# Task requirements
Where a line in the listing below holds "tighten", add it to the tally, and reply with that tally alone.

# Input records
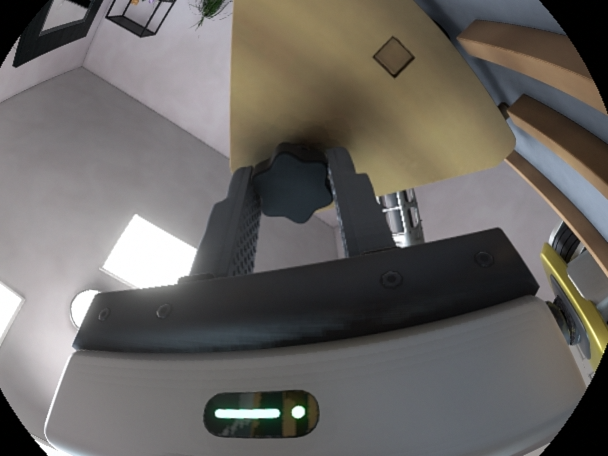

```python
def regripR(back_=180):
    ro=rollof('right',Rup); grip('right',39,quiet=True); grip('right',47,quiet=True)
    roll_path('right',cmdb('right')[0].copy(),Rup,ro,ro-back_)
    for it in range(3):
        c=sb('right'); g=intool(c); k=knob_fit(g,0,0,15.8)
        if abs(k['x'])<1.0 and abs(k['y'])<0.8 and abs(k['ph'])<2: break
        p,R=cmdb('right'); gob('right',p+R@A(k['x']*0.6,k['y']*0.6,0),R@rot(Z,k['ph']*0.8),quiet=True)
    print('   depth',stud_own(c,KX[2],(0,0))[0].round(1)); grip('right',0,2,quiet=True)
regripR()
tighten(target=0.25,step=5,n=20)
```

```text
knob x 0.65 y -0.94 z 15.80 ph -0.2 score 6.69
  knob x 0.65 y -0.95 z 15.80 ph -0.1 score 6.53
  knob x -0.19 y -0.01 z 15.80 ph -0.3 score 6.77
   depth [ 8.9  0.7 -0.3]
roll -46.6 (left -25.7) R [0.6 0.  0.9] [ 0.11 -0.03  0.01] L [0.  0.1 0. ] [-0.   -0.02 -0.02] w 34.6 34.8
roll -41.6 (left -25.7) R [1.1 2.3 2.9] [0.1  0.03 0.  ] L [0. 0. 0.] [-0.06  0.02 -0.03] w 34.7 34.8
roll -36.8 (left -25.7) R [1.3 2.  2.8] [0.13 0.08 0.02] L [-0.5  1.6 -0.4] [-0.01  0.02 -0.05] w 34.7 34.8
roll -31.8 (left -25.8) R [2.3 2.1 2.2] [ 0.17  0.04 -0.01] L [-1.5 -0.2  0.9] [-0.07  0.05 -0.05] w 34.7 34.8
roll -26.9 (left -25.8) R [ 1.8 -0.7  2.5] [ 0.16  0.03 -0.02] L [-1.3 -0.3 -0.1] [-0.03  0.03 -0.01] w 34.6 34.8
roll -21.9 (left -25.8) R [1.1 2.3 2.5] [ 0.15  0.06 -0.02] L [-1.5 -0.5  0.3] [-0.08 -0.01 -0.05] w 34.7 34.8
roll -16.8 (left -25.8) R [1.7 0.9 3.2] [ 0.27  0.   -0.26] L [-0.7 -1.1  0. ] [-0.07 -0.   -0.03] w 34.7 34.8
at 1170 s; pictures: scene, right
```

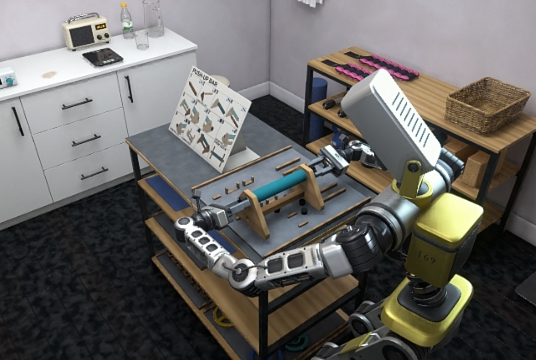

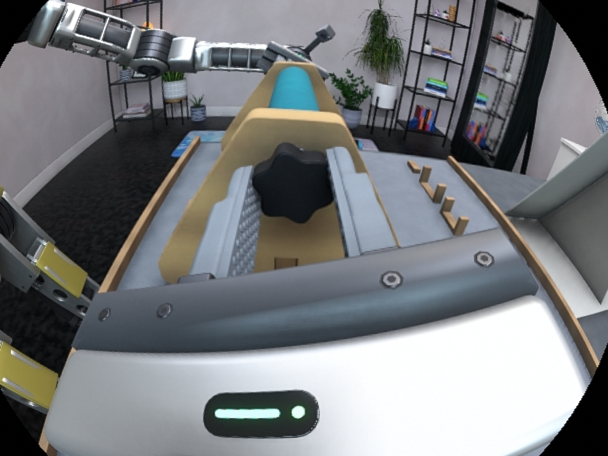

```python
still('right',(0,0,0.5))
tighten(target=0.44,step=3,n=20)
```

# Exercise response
2